This is your weekly roundup of voting rights stories we’re watching, published every Monday.
SCOTUS Shocker: John Roberts sided with the liberals to block — for now — the Trump administration’s census citizenship question. His opinion left plenty of room for the administration to re-add it — the only thing that might stop them is time. We should get a sense on Monday whether Trump is going to back down, or whether he’ll push back the survey’s printing deadline to give adding the question another go.
Partisan Gerrymandering Gets SCOTUS’ OK: The conservative majority gave politicians the green light to gerrymander to their little hearts’ content — as long as it’s for partisan, and not racial, reasons. The court said Thursday that the federal judiciary had no authority to review the constitutionality of those maps. Voting rights advocates are vowing to use other methods — like state court challenges and independent commissions — to rein in the practice, but election experts note that the court’s decision will make it harder for courts to police racial gerrymanders.
The first sign of the damage to voting rights the Supreme Court has wrought: the parties in the Wisconsin partisan gerrymandering case, which was set to go to trial this month, moved to have it dismissed in light of Thursday’s ruling.
A poll tax in Florida: Gov. Ron DeSantis signed into law on Friday legislation that undermined the felon re-enfranchisement ballot initiative passed by Florida voters last year. It requires that ex-felons pay back all fees — including administrative fees not related to their sentence — before regaining the franchise, putting in jeopardy the voting rights of 1.1 million of the 1.4 million ex-felons who would have become eligible to vote under the initiative. Already two lawsuits have been filed challenging the new GOP law.

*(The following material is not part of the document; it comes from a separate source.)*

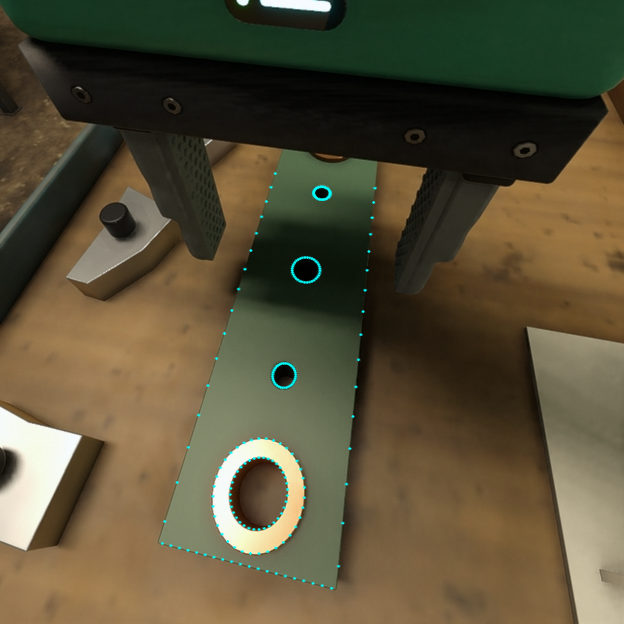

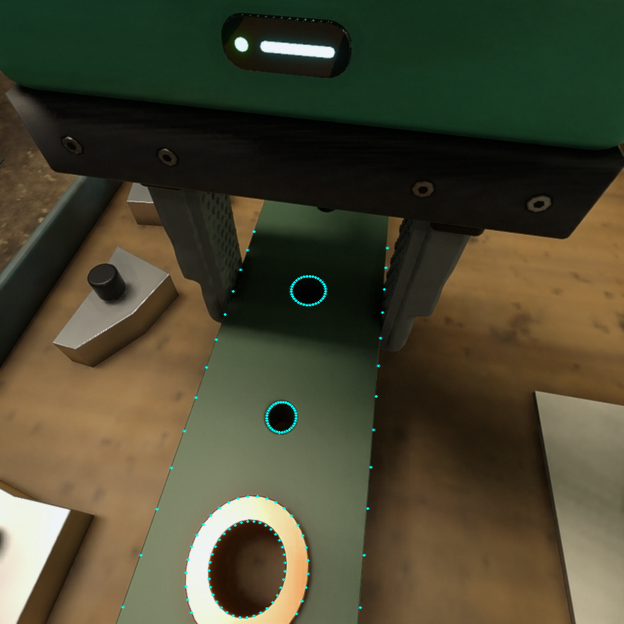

Another state goes after citizen ballots: One of the many ironies in Roberts’ gerrymandering opinion is that he pointed to the citizen-led redistricting reform effort as a reason for courts not to get involved just as Republican states clamp down on those efforts. One way they’re doing that is making it harder for citizens to embark on petition drives for the kind of ballot initiatives that can set up redistricting commissions. Arkansas is the latest state to do so, just as a petition drive for a redistricting commission gets underway there. Here are some other states looking to make petition drives more burdensome:
Voting rights gets short shrift at Dem debate: On a monumental week for voting rights, the issue got very little attraction at the Democratic debates last week. There were not individual questions about voting rights, and only a few candidates worked the issue into their answers proactively.
- Beto O’Rourke hit the highlights of his voting rights platform
- Amy Klobuchar talked about her focus on election security
- Eric Swalwell named checked the census citizenship question issue, but didn’t go into detail on how he’d deal with it
- Pete Buttigeig said democracy reform would be his first priority
She didn’t talk about it at the debate, but the day of, Sen. Elizabeth Warren released her voting rights plan. It includes:
- Setting federal standards on policies like early voting, registration, list maintenance and gerrymandering
- Incentivizing those standards through federal funding
- More secure election technology
- Federal intervention in places with discriminatory voting policies
On Thursday, she also unveiled a proposal to re-do the 2020 census once she takes office if the Trump citizenship question is allowed to stay on it.